The Lacombe Wranglers won the 2007 league championship over the Airdrie Thunder and Okotoks Bisons in a three team, round robin final. The Wranglers also captured the Alberta provincial title. The Wranglers chose not to participate in the Keystone Cup tournament due to scheduling conflicts.
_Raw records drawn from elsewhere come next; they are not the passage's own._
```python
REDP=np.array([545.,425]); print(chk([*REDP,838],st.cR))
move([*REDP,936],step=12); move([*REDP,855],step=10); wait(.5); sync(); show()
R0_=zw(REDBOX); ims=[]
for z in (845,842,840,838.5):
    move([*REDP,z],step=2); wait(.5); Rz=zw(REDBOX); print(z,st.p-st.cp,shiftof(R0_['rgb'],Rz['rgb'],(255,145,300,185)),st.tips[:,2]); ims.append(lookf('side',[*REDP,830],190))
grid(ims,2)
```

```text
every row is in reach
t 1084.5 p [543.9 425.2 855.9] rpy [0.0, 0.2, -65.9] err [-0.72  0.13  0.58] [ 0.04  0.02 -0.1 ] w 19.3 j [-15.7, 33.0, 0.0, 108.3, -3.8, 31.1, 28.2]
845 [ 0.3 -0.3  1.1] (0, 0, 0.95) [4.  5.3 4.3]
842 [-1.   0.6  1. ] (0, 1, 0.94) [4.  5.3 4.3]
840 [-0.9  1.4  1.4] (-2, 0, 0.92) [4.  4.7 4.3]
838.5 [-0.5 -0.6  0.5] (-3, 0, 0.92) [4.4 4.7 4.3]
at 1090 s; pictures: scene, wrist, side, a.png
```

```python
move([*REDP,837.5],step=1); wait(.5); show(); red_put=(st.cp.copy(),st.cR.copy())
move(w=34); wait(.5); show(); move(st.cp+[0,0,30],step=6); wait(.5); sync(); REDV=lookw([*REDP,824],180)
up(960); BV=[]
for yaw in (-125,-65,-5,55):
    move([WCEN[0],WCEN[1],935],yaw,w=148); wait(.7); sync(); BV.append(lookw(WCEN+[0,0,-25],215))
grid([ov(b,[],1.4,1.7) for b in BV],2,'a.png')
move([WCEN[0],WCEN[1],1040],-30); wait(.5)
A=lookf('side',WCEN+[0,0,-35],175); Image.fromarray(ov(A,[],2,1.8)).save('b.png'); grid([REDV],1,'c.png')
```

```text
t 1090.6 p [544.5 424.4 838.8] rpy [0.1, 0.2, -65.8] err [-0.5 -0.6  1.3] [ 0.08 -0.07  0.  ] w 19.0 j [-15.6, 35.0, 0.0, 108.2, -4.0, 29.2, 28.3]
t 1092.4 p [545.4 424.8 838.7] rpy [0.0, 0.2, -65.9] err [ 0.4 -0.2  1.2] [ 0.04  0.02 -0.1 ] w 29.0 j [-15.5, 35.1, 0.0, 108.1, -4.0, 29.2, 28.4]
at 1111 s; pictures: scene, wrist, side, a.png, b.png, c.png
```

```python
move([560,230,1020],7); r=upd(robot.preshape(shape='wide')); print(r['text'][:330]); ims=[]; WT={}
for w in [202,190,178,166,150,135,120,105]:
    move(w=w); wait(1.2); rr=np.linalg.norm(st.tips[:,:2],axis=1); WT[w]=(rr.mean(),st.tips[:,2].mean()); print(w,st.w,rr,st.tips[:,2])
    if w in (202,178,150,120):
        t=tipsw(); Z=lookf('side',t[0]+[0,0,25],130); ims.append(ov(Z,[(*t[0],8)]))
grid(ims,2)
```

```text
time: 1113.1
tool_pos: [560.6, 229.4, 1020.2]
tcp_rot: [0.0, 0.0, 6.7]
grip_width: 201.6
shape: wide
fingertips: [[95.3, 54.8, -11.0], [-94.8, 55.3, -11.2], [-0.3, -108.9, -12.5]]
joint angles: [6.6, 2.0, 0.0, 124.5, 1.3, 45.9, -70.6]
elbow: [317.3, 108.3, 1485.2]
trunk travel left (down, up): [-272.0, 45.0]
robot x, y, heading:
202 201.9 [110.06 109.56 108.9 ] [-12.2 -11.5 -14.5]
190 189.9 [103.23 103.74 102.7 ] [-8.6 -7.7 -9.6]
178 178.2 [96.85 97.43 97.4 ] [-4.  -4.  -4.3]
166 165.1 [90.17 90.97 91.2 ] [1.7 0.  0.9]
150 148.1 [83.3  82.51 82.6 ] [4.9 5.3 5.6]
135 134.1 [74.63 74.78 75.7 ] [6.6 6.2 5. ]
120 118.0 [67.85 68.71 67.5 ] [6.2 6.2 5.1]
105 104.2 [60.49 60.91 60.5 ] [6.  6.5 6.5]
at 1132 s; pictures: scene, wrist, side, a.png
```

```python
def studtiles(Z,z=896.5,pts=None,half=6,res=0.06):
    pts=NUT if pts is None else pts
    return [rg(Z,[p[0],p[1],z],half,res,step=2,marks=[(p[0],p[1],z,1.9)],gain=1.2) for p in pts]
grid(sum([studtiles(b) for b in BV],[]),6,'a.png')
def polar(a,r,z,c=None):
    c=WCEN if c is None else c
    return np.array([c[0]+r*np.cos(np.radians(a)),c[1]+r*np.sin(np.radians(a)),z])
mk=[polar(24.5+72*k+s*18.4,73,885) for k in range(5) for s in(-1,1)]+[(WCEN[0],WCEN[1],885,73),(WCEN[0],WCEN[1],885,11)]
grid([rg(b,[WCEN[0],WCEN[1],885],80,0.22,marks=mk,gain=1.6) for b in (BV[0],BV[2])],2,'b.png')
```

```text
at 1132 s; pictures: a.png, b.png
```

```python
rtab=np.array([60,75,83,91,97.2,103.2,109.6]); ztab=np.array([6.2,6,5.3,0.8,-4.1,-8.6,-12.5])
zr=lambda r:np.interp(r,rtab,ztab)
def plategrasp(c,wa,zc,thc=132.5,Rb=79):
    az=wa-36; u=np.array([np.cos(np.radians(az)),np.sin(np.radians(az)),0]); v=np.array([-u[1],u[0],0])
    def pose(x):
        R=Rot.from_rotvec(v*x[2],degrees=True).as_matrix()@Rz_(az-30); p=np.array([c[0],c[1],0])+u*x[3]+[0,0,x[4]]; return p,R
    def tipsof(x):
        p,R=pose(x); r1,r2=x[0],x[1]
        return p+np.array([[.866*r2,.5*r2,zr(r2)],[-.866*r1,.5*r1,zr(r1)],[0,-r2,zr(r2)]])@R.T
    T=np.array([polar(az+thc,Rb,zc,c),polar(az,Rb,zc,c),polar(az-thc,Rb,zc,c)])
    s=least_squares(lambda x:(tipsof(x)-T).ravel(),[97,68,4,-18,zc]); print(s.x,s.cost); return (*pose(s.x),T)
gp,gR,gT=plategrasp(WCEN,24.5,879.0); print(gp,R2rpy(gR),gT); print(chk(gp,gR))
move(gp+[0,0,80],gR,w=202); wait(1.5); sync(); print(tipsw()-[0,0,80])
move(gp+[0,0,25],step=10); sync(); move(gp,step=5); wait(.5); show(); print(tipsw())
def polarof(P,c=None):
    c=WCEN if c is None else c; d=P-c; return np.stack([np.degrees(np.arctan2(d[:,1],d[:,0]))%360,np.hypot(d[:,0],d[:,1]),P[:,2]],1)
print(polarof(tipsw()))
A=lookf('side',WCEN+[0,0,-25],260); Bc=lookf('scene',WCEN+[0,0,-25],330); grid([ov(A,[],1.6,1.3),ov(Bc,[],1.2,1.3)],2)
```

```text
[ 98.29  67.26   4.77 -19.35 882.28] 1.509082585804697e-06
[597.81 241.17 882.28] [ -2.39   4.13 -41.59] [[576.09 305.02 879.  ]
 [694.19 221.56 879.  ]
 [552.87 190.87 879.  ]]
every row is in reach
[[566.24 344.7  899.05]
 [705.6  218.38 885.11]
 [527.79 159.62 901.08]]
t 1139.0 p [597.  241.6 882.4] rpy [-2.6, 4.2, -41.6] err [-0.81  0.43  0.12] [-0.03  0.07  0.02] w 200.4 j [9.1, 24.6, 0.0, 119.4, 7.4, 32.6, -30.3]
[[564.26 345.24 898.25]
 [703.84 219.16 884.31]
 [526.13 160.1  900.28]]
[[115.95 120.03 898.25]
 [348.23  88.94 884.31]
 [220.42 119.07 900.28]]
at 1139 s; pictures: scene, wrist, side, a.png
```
During the 2011 HJHL finals Okotoks Bisons won the best-of-three series versus Blackfalds Wrangers 2–1, their eighth league title. Both teams advanced to the Junior B Provincials in Leduc. Blackfalds won the final 2–1 over the Beaumont Chiefs (CapJHL) to advance to the 2011 Keystone Cup in Sherwood Park. With a 4–1 record going into the final, Blackfalds defeated the host Sherwood Park Knights (CapJHL) 2–1 to win the Western Canadian crown.

==Teams==

The league has 13 teams beginning in the 2026-27 season, including seven in the Northern division and six in the Southern division.

Don Lunn North Division
| Team | Centre |
|---|---|
| Airdrie Thunder | Ron Ebbesen Twin Arena |
| Mountainview Colts | Didsbury Memorial Complex |
| Red Deer Vipers | Servus Arena |
| Rimbey Royals | Vern Poffenroth Memorial Arena |
| Rocky Rams | Rocky Arena Complex |
| Sylvan Lake Wranglers | Nexsource Centre |

Gary Wournell South Division
| Team | Centre |
|---|---|
| Coaldale Copperheads | Coaldale Sportsplex |
| Cochrane Generals | SLS Centre |
| High River Flyers | Bob Snodgrass Arena |
| Medicine Hat Cubs | Kinplex Arena |
| Okotoks Bisons | Murray Arena |
| Strathmore Wheatland Kings | Strathmore Family Centre Arena |

=== Former teams ===

- Indus Hurricanes (1999–2021)
- Banff Academy Bears (2005–2017)
- Barrhead Jr. Elks
- Blackfalds Wranglers
- Claresholm Storm
- Drayton Valley Devils
- Hobbema Knight Hawks
- Kainai Junior Braves
- Innisfail Blades
- Lacombe Wranglers
- Livingstone Rockmen
- Lomond Lakers
- Maskwacis Attack
- Rimbey Rock
- Rimbey West Stars
- Siksika Ice
- Southern Express
- Stettler Lightning
- Three Hills Thrashers (2000-2025)

==Champions==

HJHL champions
| Season | Winner | Runner-up | Result |
|---|---|---|---|
| 1987 | Drayton Valley Devils |  |  |
| 1988 | Barrhead Jr. Elks |  |  |
| 1989 | Red Deer Cowboys |  |  |
| 1990 | Terraco Knights |  |  |
| 1991 | Hobbema Knight Hawks |  |  |
| 1992 | Ponoka Knight Hawks |  |  |
| 1993 | Lacombe Wranglers |  |  |
| 1994 | Lacombe Wranglers |  |  |
| 1995 | Lacombe Wranglers |  |  |
| 1996 | Foothills Bisons |  |  |
| 1997 | Foothills Bisons |  |  |
| 1998 | Airdrie Thunder |  |  |
| 1999 | Red Deer Vipers |  |  |
| 2000 | Airdrie Thunder |  |  |
| 2001 | Foothills Bisons |  |  |
| 2002 | Foothills Bisons |  |  |
| 2003 | Foothills Bisons |  |  |
| 2004 | Red Deer Vipers |  |  |
| 2005 | Okotoks Bisons |  |  |
| 2006 | Okotoks Bisons | Red Deer Vipers |  |
| 2007 | Lacombe Wranglers |  |  |
| 2008 | Cochrane Generals |  |  |
| 2009 | Cochrane Generals |  |  |
| 2010 | Blackfalds Wranglers |  |  |
| 2011 | Okotoks Bisons | Blackfalds Wranglers |  |
| 2012 | Okotoks Bisons |  |  |
| 2013 | Okotoks Bisons | Red Deer Vipers | 3-0 |
| 2014 | Okotoks Bisons | Blackfalds Wranglers | 3-2 |
| 2015 | Coaldale Copperheads | Blackfalds Wranglers | 3-0 |
| 2016 | Mountainview Colts | Cochrane Generals | 4-2 |
| 2017 | Red Deer Vipers | Cochrane Generals | 3-1 |
| 2018 | Red Deer Vipers | Coaldale Copperheads | 2-1 |
| 2019 | Airdrie Thunder | Coaldale Copperheads | 3-0 |
| 2020 | Cancelled (Covid-19) | --- | --- |
| 2021 | Cancelled (Covid-19) |  |  |
| 2022 | Okotoks Bisons | Cochrane Generals | 3-0 |
| 2023 | Okotoks Bisons | Sylvan Lake Wranglers | 3-0 |
| 2024 | Okotoks Bisons | Sylvan Lake Wranglers | 4-2 |
| 2025 | Sylvan Lake Wranglers | Okotoks Bisons | 3-1 |
| 2026 | Medicine Hat Cubs | Red Deer Vipers | 3-0 |

Bold text denotes teams that won the Alberta provincial title.